Wednesday, September 25, 2019

Ukraine Phone Call Notes Released. Now, Lock Them Up!




UPDATE:  A "Memorandum of Telephone Conversation" -- not a verbatim transcript -- of the call between Trump and the Ukrainian president has been released.  Here's the link.  Joe and Hunter Biden come up directly and are inferred at other times. (We'll have another post up on this soon.) Once again, the whistleblower complaint is the missing piece that Congress and we all want to see.

We have several good reads on power mad, frothing Trump consigliere Rudy "Ghouliani" Giuliani's involvement in the effort to involve Ukraine in the 2020 election.

First, in a must- read, the Washington Post details how career professionals were sidelined in order for Ghouliani to operate freely:
President Trump’s attempt to pressure the leader of Ukraine followed a months-long fight inside the administration that sidelined national security officials and empowered political loyalists — including the president’s personal lawyer, Rudolph W. Giuliani — to exploit the U.S. relationship with Kiev, current and former U.S. officials said.
The sequence, which began early this year, involved the abrupt removal of the U.S. ambassador to Ukraine, the circumvention of senior officials on the National Security Council, and the suspension of hundreds of millions of dollars of aid administered by the Defense and State departments — all as key officials from these agencies struggled to piece together Giuliani’s activities from news reports.
Several officials described tense meetings on Ukraine among national security officials at the White House leading up to the president’s phone call on July 25, sessions that led some participants to fear that Trump and those close to him appeared prepared to use U.S. leverage with the new leader of Ukraine for Trump’s political gain.
As those worries intensified, some senior officials worked behind the scenes to hold off a Trump meeting or call with Ukrainian President Volodymyr Zelensky out of concern that Trump would use the conversation to press Kiev for damaging information on Trump’s potential rival in the 2020 race, former vice president Joe Biden, and Biden’s son Hunter.
The Post's Greg Sargent has a timeline of the Trump-Ukraine scandal, in which you'll note Ghouliani operates as Trump's alter ego.

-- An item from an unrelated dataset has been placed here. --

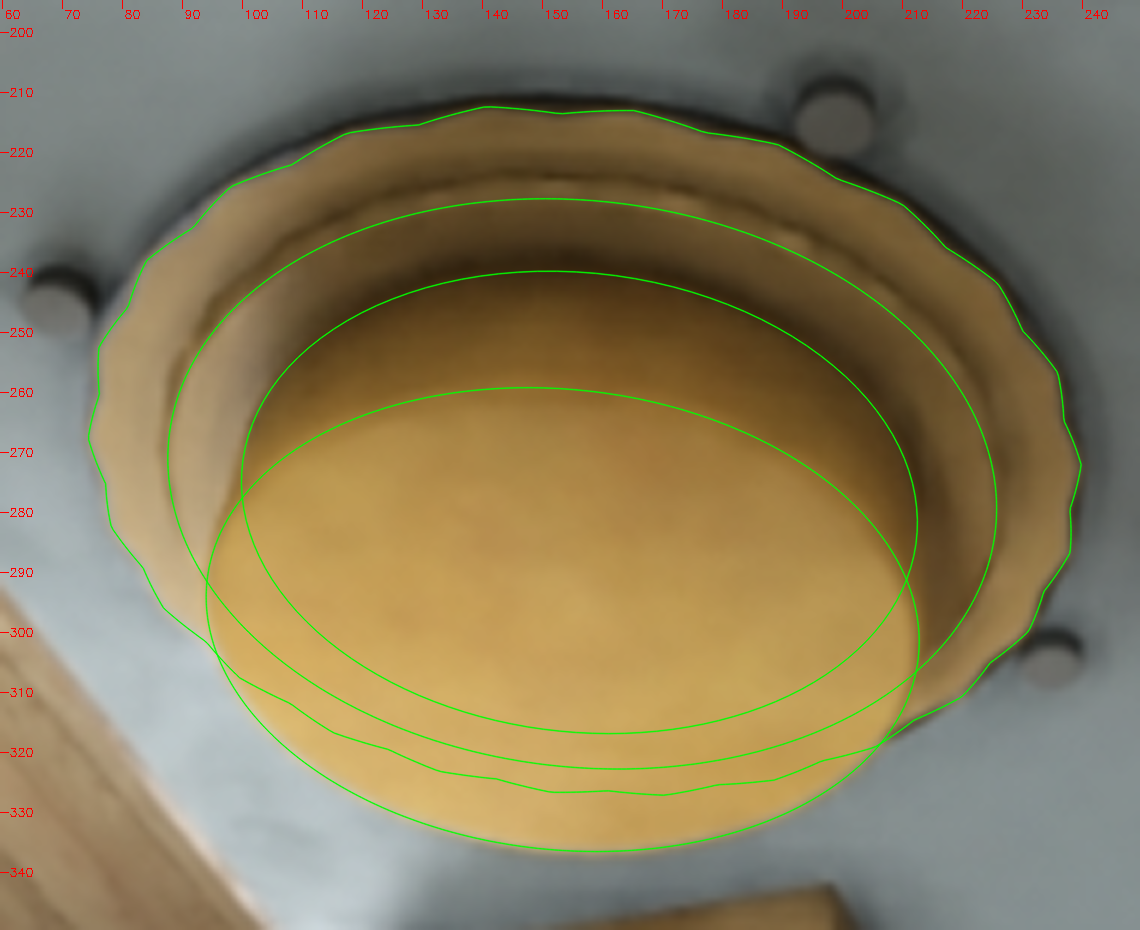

Former U.S. Attorney Mimi Rocah describes under what laws Ghouliani could be prosecuted, though she is realistic in her appraisal that the Justice Department under William "Low" Barr isn't going to pursue charges:
There are several different federal laws that might apply to Giuliani’s conduct here. Most obviously, Giuliani appears to be in violation of the Logan Act, which makes it a crime for private citizens who attempt to intervene without authorization in disputes or controversies between the United States and foreign governments. He is Trump’s personal lawyer, not a government official, and so his involvement is clearly a complicating, detrimental element for U.S. diplomatic interests. Ukraine officials need to know who is speaking for the president and, as Ukrainian journalist Serhiy Leshchenko wrote this week, who is trying to “drag” Ukraine into a U.S. presidential election.
More significant, Giuliani and Trump’s reported actions raise the real specter of a federal criminal bribery and extortion conspiracy. While Attorney General William Barr has made it clear that he will not prosecute Trump due to current DOJ policy, Giuliani enjoys no such privilege or immunity. And, while the factual record is not fully developed, federal investigations are opened every day against people with far less known and incriminating information. Any objective prosecutor, I believe, would agree with that.
As explained by my colleague, former U.S. Attorney Barbara McQuade, in the Daily Beast, it is a crime under the federal bribery statute for a public official to demand anything of value in exchange for performing an official act. Additionally, the Hobbs Act defines extortion as "obtaining property from another, with his consent, under color of official right." [snip]
And, if Giuliani assisted or agreed to assist this scheme — even if he did not fully adopt the entire plan — may have aided and abetted or conspired to commit those same crimes. In addition, the Foreign Corrupt Practices Act makes it illegal for a U.S. citizen to corruptly offer “anything of value” to a foreign official to retain business or influence an official decision.
Cleaning out the traitors and crooks from our government and allowing the rule of law to proceed should mean that Ghouliani rightly has as much to fear about the future as the odious mob boss he works for.

BONUS:  Let's not forget AG William "Low" Barr in all of this.  May need a double- wide cell --




(Image:  screenshot of Ghouliani sweating it out on Fox "News" last night.)